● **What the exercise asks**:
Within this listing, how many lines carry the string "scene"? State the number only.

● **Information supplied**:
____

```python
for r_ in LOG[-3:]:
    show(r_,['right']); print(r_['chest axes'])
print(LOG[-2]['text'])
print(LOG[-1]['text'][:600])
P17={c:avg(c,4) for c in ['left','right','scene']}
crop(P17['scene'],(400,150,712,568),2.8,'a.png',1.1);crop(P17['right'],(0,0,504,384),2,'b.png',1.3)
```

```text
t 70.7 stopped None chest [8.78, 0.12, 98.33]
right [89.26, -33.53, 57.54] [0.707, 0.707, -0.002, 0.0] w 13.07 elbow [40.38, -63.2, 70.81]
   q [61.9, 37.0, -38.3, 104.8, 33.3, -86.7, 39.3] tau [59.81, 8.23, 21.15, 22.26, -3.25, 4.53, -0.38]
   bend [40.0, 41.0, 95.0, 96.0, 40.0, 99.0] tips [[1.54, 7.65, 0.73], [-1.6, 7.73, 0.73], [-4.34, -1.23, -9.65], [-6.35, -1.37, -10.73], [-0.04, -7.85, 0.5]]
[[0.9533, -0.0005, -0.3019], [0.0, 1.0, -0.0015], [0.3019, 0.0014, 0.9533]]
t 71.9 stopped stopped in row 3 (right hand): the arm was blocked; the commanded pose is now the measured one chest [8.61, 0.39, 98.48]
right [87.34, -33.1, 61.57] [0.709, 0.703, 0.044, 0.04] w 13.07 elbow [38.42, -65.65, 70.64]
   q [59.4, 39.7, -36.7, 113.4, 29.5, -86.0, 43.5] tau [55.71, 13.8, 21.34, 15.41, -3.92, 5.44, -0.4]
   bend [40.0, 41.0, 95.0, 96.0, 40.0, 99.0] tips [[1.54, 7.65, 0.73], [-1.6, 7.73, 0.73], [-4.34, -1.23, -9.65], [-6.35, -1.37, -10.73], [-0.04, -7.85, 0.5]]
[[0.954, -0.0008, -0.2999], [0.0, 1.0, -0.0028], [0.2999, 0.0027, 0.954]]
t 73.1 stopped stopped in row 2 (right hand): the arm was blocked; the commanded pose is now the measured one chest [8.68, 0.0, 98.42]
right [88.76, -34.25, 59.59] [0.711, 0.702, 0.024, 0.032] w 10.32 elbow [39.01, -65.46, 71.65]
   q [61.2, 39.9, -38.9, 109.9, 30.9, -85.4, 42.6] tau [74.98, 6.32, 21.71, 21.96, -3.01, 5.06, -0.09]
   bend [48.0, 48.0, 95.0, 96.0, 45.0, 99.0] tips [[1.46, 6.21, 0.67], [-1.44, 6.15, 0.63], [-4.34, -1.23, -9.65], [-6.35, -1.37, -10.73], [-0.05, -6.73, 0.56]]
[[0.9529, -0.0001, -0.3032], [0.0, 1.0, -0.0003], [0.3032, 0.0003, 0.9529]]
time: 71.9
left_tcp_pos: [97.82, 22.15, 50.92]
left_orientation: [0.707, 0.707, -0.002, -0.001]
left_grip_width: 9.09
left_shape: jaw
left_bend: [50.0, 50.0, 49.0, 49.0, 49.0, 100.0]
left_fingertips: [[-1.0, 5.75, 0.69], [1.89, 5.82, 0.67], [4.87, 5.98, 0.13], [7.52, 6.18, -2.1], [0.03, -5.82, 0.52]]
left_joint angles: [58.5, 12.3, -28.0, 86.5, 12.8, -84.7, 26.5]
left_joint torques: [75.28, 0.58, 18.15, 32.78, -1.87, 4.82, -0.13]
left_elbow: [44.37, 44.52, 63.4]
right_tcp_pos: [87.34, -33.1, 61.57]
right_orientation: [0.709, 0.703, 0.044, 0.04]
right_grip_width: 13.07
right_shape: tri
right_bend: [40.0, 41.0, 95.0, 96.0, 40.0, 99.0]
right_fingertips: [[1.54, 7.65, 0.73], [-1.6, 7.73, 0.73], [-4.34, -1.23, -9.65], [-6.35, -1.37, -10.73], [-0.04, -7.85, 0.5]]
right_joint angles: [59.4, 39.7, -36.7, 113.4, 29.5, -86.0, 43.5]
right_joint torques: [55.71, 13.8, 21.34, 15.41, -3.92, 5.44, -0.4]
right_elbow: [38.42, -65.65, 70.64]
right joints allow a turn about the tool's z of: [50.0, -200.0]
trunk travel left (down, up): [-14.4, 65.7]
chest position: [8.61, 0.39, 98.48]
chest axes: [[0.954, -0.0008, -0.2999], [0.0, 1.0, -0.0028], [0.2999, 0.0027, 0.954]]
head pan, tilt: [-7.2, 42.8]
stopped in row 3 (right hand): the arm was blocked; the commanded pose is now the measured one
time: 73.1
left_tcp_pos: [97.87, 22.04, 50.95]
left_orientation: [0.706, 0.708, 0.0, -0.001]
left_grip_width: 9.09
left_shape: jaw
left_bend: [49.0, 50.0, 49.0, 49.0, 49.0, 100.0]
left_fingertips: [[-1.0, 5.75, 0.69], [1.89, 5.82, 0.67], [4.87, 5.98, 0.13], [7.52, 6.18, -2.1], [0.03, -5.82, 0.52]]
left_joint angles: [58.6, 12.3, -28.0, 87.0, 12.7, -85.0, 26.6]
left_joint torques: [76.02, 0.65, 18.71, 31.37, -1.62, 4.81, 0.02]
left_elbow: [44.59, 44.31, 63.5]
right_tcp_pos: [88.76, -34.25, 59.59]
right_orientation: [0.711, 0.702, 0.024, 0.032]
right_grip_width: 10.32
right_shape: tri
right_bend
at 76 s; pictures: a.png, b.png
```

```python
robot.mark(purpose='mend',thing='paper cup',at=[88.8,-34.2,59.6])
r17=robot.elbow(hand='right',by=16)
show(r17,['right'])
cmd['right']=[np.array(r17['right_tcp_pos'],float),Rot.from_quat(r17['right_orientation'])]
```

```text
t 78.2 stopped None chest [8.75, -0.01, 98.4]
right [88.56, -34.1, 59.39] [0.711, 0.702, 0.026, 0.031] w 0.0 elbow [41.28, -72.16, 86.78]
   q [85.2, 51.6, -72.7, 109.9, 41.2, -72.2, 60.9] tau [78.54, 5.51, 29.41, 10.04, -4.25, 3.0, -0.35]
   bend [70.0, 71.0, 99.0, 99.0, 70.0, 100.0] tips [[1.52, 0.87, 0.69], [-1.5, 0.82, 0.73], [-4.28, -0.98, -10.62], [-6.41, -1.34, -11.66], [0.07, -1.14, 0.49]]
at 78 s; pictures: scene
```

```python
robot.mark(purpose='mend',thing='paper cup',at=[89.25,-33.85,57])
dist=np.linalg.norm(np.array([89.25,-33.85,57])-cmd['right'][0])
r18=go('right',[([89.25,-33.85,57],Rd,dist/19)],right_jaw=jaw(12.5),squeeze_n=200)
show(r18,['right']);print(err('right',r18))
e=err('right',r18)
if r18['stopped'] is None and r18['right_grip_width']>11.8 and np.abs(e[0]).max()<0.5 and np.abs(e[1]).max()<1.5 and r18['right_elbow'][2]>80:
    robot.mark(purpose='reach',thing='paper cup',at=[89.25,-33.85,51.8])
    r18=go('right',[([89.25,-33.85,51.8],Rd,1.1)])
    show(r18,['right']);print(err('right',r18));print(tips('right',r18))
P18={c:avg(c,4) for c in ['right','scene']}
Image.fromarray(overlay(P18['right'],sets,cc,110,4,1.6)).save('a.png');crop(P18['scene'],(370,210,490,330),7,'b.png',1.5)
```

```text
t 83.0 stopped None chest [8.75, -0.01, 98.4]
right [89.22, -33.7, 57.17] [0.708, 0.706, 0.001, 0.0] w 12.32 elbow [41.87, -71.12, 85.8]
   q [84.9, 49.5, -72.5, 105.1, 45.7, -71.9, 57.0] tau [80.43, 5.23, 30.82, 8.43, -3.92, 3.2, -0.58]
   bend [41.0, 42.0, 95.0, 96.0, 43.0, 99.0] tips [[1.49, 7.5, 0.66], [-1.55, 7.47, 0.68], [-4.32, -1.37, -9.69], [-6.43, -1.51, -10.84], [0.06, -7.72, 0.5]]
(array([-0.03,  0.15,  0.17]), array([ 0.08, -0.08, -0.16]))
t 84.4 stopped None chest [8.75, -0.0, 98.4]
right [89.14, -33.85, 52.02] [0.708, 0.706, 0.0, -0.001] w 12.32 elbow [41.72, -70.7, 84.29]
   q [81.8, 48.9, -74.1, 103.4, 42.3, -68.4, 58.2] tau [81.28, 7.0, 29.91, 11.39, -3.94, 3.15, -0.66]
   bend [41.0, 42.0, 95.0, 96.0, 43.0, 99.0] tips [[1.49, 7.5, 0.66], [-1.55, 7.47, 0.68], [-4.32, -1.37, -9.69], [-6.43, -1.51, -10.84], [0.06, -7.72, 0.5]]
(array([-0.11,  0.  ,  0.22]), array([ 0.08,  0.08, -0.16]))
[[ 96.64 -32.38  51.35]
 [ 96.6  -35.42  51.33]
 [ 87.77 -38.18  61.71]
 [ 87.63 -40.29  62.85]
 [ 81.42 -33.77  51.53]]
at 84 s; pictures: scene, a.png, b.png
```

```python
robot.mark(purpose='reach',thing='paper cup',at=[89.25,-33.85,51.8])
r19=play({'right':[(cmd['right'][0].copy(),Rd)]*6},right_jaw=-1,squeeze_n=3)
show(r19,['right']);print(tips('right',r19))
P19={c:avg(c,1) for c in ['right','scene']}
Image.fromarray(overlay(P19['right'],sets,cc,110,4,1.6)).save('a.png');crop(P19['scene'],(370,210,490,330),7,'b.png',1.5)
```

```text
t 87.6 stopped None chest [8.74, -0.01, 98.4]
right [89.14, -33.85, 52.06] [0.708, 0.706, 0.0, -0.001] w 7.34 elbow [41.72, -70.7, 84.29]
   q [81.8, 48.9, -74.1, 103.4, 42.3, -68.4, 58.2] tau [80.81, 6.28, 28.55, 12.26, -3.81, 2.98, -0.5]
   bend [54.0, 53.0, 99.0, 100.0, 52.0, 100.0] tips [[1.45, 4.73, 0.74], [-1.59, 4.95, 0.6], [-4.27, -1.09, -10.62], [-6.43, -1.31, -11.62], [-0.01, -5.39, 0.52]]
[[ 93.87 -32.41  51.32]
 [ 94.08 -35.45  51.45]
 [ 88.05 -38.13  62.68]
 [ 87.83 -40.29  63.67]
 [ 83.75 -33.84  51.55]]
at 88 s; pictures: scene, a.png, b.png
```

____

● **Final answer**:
9